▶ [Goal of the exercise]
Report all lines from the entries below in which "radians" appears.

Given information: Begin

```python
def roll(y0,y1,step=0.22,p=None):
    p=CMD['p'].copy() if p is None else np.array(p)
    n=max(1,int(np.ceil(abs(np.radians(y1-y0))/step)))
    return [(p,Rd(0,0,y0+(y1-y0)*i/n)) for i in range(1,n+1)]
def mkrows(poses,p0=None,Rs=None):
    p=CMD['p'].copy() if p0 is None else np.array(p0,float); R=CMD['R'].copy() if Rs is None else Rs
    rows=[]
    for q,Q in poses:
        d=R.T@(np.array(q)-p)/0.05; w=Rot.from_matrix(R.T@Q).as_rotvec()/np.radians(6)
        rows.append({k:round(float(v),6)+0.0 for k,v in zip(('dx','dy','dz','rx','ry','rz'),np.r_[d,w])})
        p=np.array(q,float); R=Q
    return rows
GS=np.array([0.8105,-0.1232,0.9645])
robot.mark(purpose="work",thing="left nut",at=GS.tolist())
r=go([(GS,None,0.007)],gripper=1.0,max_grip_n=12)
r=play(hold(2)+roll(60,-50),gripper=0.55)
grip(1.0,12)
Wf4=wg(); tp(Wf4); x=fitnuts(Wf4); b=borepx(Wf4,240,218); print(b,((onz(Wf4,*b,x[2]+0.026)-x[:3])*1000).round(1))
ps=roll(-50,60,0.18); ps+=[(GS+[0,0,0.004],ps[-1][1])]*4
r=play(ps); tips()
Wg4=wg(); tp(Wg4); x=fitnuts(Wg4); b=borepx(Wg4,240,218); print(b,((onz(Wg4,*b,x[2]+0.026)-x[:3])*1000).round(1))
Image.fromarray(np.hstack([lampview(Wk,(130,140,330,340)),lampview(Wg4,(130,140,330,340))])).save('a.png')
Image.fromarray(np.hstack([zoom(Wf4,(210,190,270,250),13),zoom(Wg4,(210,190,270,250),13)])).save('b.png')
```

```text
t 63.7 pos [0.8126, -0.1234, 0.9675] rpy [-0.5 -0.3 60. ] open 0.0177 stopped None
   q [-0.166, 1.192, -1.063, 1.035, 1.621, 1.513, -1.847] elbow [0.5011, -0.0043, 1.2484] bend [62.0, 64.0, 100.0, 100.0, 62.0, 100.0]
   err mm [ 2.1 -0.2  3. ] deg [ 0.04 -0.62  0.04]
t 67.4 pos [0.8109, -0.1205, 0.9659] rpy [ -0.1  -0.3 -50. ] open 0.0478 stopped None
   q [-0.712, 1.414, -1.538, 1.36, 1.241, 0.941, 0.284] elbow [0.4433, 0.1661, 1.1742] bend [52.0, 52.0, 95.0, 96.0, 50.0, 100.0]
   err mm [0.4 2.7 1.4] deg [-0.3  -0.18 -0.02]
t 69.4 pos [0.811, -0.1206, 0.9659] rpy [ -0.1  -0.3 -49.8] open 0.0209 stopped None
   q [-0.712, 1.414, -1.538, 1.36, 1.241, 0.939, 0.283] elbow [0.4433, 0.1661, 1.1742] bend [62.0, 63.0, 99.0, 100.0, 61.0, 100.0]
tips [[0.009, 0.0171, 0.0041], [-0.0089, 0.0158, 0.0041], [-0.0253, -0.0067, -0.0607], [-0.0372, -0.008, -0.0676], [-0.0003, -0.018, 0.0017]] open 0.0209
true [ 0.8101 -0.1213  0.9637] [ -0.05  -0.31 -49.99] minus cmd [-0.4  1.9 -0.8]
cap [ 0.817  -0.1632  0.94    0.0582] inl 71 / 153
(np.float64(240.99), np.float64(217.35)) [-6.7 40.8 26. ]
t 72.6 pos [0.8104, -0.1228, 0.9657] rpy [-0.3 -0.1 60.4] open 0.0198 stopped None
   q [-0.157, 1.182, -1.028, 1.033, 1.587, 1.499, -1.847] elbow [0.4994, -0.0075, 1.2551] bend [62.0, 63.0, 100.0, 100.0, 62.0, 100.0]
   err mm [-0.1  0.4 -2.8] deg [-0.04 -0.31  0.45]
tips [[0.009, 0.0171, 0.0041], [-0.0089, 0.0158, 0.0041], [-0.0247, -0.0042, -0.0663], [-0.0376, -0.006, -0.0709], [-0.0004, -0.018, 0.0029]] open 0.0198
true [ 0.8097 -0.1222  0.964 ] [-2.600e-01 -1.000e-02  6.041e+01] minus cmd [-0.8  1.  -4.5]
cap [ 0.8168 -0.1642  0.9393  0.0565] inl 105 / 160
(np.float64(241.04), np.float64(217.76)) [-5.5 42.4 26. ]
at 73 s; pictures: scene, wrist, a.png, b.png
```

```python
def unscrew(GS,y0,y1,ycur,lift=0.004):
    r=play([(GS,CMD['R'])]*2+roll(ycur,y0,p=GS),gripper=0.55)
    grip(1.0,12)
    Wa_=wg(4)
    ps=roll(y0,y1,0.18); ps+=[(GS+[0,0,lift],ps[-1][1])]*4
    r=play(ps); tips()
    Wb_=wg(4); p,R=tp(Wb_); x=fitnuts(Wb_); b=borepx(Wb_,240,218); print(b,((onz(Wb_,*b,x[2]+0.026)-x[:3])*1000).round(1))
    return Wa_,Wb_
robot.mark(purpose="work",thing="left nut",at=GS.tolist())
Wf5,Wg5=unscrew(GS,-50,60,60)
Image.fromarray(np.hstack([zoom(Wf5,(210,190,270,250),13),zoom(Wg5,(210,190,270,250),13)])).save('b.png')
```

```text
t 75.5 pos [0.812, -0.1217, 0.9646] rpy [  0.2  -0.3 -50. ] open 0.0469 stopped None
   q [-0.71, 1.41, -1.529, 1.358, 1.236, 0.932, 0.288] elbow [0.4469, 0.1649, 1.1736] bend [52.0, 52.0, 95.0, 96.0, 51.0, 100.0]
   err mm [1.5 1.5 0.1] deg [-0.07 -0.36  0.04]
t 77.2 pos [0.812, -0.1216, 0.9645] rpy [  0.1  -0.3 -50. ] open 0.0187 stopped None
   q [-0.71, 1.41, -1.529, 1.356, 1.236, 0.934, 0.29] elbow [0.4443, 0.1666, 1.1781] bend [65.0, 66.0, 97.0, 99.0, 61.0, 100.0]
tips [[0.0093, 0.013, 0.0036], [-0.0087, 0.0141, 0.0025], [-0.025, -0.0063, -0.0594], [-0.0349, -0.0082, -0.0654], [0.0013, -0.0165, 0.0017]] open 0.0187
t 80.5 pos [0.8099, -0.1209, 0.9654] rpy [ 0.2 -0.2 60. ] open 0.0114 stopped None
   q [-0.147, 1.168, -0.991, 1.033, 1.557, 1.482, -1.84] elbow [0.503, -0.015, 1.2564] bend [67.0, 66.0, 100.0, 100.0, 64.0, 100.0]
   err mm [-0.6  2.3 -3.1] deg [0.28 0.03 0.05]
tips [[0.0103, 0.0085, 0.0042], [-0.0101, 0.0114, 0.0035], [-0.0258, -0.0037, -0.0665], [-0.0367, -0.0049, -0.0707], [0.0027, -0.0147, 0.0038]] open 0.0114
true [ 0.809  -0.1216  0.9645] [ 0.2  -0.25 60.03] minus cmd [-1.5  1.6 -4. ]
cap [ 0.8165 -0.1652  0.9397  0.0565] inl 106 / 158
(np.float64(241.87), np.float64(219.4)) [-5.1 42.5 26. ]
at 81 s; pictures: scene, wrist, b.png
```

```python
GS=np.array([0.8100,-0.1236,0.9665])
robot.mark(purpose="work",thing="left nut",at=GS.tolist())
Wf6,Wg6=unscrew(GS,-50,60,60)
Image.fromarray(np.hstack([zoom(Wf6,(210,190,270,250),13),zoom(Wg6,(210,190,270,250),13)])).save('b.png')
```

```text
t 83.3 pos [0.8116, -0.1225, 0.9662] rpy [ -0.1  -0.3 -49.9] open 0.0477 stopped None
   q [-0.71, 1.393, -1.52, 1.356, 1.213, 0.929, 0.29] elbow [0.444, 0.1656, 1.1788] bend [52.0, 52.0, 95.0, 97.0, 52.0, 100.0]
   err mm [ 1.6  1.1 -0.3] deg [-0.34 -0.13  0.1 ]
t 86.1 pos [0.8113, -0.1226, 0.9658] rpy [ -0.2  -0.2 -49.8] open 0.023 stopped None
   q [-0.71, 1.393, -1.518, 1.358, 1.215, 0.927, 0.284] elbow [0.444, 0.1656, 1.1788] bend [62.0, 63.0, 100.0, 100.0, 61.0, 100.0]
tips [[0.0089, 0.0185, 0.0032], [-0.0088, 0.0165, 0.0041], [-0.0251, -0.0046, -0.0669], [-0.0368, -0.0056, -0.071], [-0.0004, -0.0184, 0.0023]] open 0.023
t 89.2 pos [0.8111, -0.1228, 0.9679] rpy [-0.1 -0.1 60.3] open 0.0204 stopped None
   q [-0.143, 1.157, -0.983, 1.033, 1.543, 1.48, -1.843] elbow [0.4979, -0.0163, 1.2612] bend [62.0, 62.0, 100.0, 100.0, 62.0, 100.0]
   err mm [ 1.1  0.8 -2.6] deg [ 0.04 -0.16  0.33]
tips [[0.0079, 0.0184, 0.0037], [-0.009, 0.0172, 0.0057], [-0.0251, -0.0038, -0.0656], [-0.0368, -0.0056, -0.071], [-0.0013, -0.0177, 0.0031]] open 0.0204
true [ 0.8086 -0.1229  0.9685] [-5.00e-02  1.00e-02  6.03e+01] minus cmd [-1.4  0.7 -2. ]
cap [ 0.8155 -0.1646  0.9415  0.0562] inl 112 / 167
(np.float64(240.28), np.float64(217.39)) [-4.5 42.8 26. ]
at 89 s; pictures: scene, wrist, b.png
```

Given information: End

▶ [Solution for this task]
    n=max(1,int(np.ceil(abs(np.radians(y1-y0))/step)))
        d=R.T@(np.array(q)-p)/0.05; w=Rot.from_matrix(R.T@Q).as_rotvec()/np.radians(6)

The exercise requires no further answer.